新時代のディスプレイやスーパーハイヴィジョンに映し出されるに相応しい、質の高い番組造りが現場に求められる時代がもうじき来るのだ。

「あいるけ」が近々映画化されるというニュースが、ワイドショーでやっていたが、へぇ、そんなことになっているのか、という薄い感慨だけが残った。
封切になっても、自分は行く気にはなれない。

それにしても、NHK技研が脳科学者の“揺籃”になっているとは。ここのところいろいろあるNHKにも、そんな立派なところがあったのだなぁ。

ところでいま小林秀雄さんの「考えるヒント」を読んでいる途中なのですが、(このことについてはひょっとしたら御存知かもしれないと思いますが)小林さんと、あの名(迷?)キャラクターで有名な「のらくろ」の原作者で知られる、漫画家の田河水泡さんとは義理の兄弟同士だったというくだりを発見し、

“えぇー!本当か?あの田河水泡と小林秀雄が??”

と驚いた。

あの“のらくろ”の生みの親と、かの孤高の批評家とは親戚同士だったというのか…。いやはや…。


孤高の批評家と、人気キャラクターを生んだ漫画家との意外な人間関係に、眼を丸くしておるところで御座います。

『生きて死ぬ私』をかつてHPのテキスト版で読んだ時、この書の書き手はなんと深く内省的で繊細なエスプリを持っているのかと、愕然としたことを覚えている。

肉眼やTVなどで拝見するあの堂々にして飄々たる姿とは裏腹の、震えるほど繊細なエスプリを、この『生きて死ぬ私』から、その後の『脳と創造性』や『クオリア降臨』、『脳と仮想』などの著作からも伺うことが出来る。

茂木先生が『生きて死ぬ私』で滲ませたあの繊細なエスプリは、いま先生の中で深まり、その後の著作に宝石のように鏤(ちりば)められている、と観ている。

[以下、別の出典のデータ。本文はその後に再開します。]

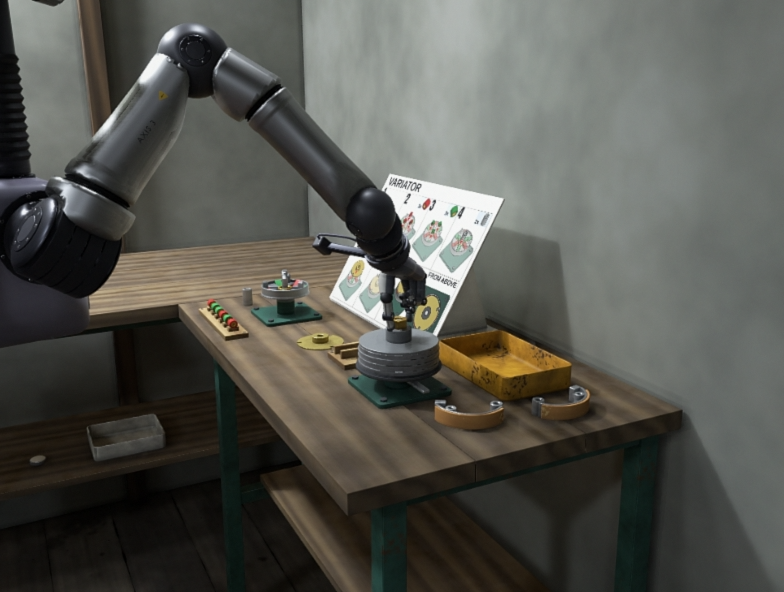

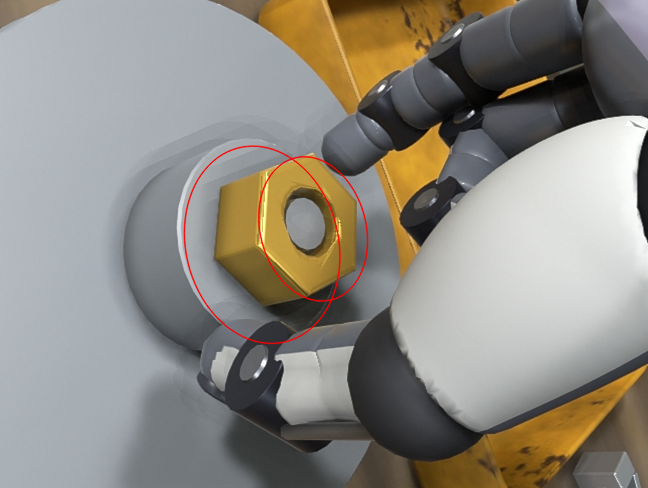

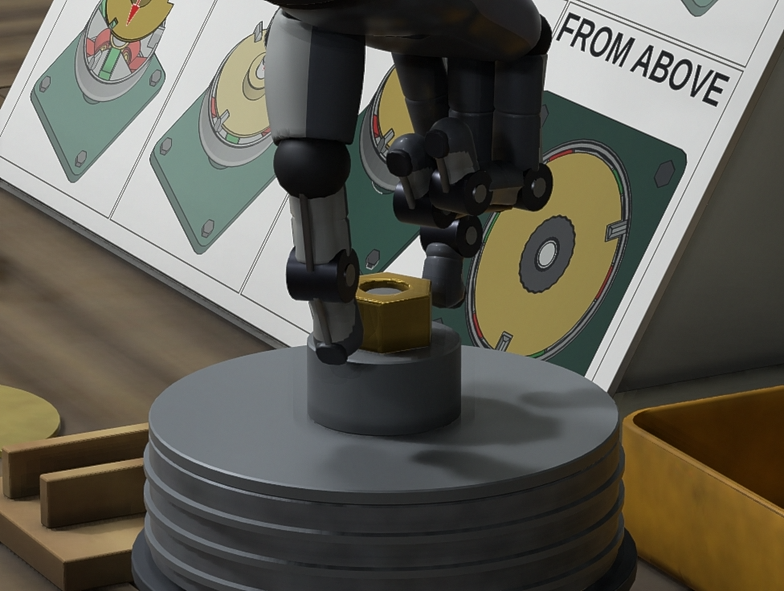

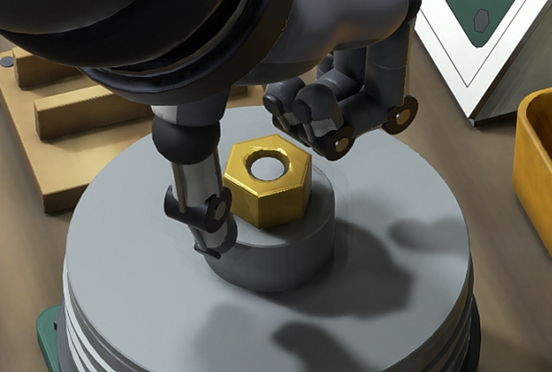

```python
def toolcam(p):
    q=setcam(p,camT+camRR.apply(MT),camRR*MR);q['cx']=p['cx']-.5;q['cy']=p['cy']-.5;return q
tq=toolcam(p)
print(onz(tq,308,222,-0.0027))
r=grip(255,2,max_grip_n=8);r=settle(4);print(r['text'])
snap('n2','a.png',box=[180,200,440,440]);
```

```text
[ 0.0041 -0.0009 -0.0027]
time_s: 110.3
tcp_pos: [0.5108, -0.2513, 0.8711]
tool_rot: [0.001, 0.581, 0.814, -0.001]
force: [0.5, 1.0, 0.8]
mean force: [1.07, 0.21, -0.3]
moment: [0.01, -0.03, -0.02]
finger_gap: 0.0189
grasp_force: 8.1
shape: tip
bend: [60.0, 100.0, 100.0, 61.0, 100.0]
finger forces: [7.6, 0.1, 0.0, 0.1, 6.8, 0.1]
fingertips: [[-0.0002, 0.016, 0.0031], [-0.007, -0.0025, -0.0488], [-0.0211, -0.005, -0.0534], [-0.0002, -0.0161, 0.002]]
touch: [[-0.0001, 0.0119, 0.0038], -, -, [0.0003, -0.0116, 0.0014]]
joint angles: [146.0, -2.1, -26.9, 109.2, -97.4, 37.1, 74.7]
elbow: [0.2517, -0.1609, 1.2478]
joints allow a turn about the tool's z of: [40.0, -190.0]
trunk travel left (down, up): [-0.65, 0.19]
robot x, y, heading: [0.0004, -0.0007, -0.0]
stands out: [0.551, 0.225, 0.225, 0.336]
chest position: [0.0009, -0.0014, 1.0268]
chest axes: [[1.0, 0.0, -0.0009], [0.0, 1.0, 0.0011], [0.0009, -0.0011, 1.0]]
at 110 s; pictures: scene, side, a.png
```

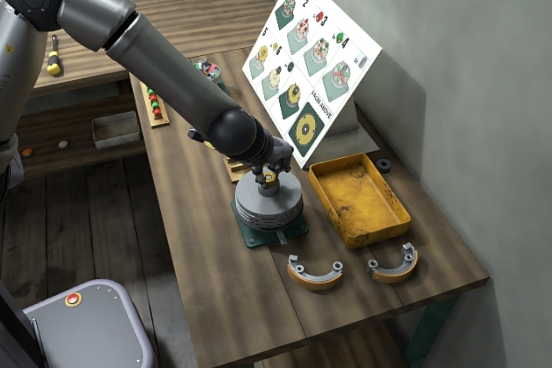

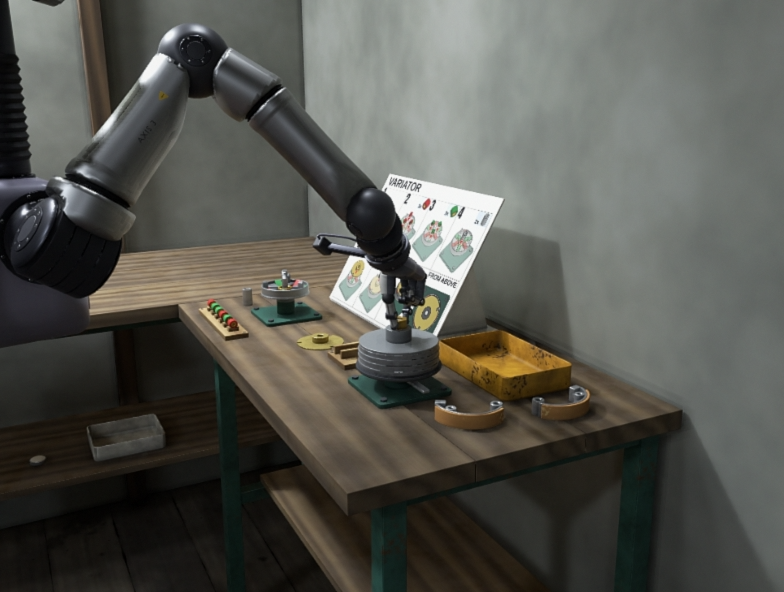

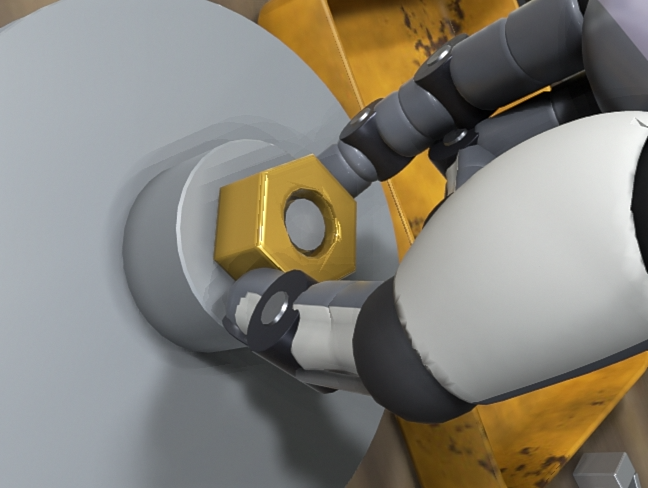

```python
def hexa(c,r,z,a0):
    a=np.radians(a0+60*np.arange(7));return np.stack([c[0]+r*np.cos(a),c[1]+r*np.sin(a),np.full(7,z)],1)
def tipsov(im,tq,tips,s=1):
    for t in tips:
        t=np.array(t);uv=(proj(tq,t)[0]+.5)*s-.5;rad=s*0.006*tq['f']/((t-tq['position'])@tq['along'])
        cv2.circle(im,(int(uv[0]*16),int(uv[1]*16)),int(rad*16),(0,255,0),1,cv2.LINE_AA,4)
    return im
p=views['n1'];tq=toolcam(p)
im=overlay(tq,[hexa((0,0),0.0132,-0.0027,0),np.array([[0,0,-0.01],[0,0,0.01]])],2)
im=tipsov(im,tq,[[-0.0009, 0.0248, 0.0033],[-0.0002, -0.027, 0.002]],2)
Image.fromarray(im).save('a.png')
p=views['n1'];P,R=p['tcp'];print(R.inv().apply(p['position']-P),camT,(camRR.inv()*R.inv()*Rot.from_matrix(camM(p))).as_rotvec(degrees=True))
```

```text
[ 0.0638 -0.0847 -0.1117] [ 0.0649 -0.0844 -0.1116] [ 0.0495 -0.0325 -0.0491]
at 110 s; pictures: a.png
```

おそらく先生が御老境にさしかかられても、そのエスプリは光を放っているのに違いない…。

きょうは少々長くなりました。このへんで失礼します。

投稿: 銀鏡反応 | 2006/05/25 20:41:25

増田さまとの魂の交流は、どんな言葉でも表現できない、
つながりなんでしょう。乾杯!

写真で拝見する限り増田さまは男前でした。

投稿: 平太 | 2006/05/25 9:37:49

今、思い出しましたが、渡辺淳一さんの

そちらの世界に行く前の
医学に携わる人の視線で書かれた小説は
結構好きで、読んでいました・・・

歳に関係なく、人にはどうしても苦手な分野があるような
私にはそんな気がしてしいます・・・

まぁ、それはそれでよろしいのではないでしょうか?


ビートルズの曲は、タイトルを聞いただけで
なんとなく頭の中にメロディが浮かんできます。

きっと、脳のどこかにファイリングされているんでしょうね。

いま、梅棹忠夫著「知的生産の技術」を読み直しています。

PCがまだ普及していない時代に書かれた本とは思えないくらい
ほんとうに面白いですね!!

作者の科学者であると同時に、まっすぐで優しい目線が
私はとても好きなんだと思います。